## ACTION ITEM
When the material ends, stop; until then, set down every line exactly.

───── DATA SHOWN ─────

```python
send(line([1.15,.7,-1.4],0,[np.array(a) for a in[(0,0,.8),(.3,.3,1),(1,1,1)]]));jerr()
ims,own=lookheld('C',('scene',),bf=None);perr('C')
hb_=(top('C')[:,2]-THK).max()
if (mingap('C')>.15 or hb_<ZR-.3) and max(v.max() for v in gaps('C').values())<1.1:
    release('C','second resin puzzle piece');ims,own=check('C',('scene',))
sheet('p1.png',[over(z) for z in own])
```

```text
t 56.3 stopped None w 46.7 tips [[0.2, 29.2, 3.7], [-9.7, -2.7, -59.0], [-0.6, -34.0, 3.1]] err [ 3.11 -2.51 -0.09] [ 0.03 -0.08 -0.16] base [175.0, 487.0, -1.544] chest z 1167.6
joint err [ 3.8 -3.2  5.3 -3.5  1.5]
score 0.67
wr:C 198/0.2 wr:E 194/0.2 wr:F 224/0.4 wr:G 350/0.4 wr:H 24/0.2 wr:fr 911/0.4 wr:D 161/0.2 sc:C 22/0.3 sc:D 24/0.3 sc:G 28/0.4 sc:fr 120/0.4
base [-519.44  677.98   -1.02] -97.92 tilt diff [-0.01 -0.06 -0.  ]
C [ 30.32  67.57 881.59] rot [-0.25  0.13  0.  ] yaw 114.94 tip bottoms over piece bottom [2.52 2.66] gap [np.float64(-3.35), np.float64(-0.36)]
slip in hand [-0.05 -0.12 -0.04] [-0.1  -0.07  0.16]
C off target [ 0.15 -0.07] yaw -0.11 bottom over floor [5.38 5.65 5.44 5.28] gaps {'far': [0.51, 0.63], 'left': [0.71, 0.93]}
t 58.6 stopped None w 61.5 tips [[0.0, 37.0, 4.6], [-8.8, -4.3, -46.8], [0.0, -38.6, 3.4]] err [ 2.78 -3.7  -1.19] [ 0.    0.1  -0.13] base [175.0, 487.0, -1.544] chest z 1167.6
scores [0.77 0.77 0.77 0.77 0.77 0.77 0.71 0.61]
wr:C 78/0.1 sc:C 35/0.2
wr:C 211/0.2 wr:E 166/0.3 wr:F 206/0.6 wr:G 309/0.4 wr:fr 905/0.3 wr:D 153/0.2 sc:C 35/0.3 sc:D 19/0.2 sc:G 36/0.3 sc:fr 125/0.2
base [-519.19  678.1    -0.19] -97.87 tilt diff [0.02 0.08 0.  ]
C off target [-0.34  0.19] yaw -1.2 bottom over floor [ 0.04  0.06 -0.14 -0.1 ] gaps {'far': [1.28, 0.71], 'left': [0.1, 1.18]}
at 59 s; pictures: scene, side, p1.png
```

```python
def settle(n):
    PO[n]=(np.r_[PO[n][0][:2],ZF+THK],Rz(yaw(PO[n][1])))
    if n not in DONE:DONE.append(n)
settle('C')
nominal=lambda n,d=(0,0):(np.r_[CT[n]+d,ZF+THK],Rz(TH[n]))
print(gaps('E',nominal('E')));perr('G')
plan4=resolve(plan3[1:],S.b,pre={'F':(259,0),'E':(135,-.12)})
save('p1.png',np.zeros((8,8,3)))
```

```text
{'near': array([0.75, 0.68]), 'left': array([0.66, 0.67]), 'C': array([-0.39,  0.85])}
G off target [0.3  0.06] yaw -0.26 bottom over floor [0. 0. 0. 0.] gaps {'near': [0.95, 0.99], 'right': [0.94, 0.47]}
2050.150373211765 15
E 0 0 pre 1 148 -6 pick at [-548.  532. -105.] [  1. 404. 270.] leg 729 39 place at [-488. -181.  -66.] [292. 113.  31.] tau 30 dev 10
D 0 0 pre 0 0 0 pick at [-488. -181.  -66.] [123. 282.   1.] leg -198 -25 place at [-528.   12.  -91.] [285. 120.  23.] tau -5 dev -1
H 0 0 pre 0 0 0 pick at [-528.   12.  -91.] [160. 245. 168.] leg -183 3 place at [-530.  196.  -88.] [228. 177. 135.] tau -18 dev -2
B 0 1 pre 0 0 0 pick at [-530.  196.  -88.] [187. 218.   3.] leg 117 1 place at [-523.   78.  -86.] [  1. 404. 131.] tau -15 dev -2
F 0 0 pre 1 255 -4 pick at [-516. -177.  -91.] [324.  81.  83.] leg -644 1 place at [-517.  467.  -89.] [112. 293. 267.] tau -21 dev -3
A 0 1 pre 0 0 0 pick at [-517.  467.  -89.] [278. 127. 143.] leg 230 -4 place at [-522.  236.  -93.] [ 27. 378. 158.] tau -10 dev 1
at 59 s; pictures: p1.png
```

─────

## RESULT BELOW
```python
send(line([1.15,.7,-1.4],0,[np.array(a) for a in[(0,0,.8),(.3,.3,1),(1,1,1)]]));jerr()
ims,own=lookheld('C',('scene',),bf=None);perr('C')
hb_=(top('C')[:,2]-THK).max()
if (mingap('C')>.15 or hb_<ZR-.3) and max(v.max() for v in gaps('C').values())<1.1:
    release('C','second resin puzzle piece');ims,own=check('C',('scene',))
sheet('p1.png',[over(z) for z in own])
```

```text
t 56.3 stopped None w 46.7 tips [[0.2, 29.2, 3.7], [-9.7, -2.7, -59.0], [-0.6, -34.0, 3.1]] err [ 3.11 -2.51 -0.09] [ 0.03 -0.08 -0.16] base [175.0, 487.0, -1.544] chest z 1167.6
joint err [ 3.8 -3.2  5.3 -3.5  1.5]
score 0.67
wr:C 198/0.2 wr:E 194/0.2 wr:F 224/0.4 wr:G 350/0.4 wr:H 24/0.2 wr:fr 911/0.4 wr:D 161/0.2 sc:C 22/0.3 sc:D 24/0.3 sc:G 28/0.4 sc:fr 120/0.4
base [-519.44  677.98   -1.02] -97.92 tilt diff [-0.01 -0.06 -0.  ]
C [ 30.32  67.57 881.59] rot [-0.25  0.13  0.  ] yaw 114.94 tip bottoms over piece bottom [2.52 2.66] gap [np.float64(-3.35), np.float64(-0.36)]
slip in hand [-0.05 -0.12 -0.04] [-0.1  -0.07  0.16]
C off target [ 0.15 -0.07] yaw -0.11 bottom over floor [5.38 5.65 5.44 5.28] gaps {'far': [0.51, 0.63], 'left': [0.71, 0.93]}
t 58.6 stopped None w 61.5 tips [[0.0, 37.0, 4.6], [-8.8, -4.3, -46.8], [0.0, -38.6, 3.4]] err [ 2.78 -3.7  -1.19] [ 0.    0.1  -0.13] base [175.0, 487.0, -1.544] chest z 1167.6
scores [0.77 0.77 0.77 0.77 0.77 0.77 0.71 0.61]
wr:C 78/0.1 sc:C 35/0.2
wr:C 211/0.2 wr:E 166/0.3 wr:F 206/0.6 wr:G 309/0.4 wr:fr 905/0.3 wr:D 153/0.2 sc:C 35/0.3 sc:D 19/0.2 sc:G 36/0.3 sc:fr 125/0.2
base [-519.19  678.1    -0.19] -97.87 tilt diff [0.02 0.08 0.  ]
C off target [-0.34  0.19] yaw -1.2 bottom over floor [ 0.04  0.06 -0.14 -0.1 ] gaps {'far': [1.28, 0.71], 'left': [0.1, 1.18]}
at 59 s; pictures: scene, side, p1.png
```

```python
def settle(n):
    PO[n]=(np.r_[PO[n][0][:2],ZF+THK],Rz(yaw(PO[n][1])))
    if n not in DONE:DONE.append(n)
settle('C')
nominal=lambda n,d=(0,0):(np.r_[CT[n]+d,ZF+THK],Rz(TH[n]))
print(gaps('E',nominal('E')));perr('G')
plan4=resolve(plan3[1:],S.b,pre={'F':(259,0),'E':(135,-.12)})
save('p1.png',np.zeros((8,8,3)))
```

```text
{'near': array([0.75, 0.68]), 'left': array([0.66, 0.67]), 'C': array([-0.39,  0.85])}
G off target [0.3  0.06] yaw -0.26 bottom over floor [0. 0. 0. 0.] gaps {'near': [0.95, 0.99], 'right': [0.94, 0.47]}
2050.150373211765 15
E 0 0 pre 1 148 -6 pick at [-548.  532. -105.] [  1. 404. 270.] leg 729 39 place at [-488. -181.  -66.] [292. 113.  31.] tau 30 dev 10
D 0 0 pre 0 0 0 pick at [-488. -181.  -66.] [123. 282.   1.] leg -198 -25 place at [-528.   12.  -91.] [285. 120.  23.] tau -5 dev -1
H 0 0 pre 0 0 0 pick at [-528.   12.  -91.] [160. 245. 168.] leg -183 3 place at [-530.  196.  -88.] [228. 177. 135.] tau -18 dev -2
B 0 1 pre 0 0 0 pick at [-530.  196.  -88.] [187. 218.   3.] leg 117 1 place at [-523.   78.  -86.] [  1. 404. 131.] tau -15 dev -2
F 0 0 pre 1 255 -4 pick at [-516. -177.  -91.] [324.  81.  83.] leg -644 1 place at [-517.  467.  -89.] [112. 293. 267.] tau -21 dev -3
A 0 1 pre 0 0 0 pick at [-517.  467.  -89.] [278. 127. 143.] leg 230 -4 place at [-522.  236.  -93.] [ 27. 378. 158.] tau -10 dev 1
at 59 s; pictures: p1.png
```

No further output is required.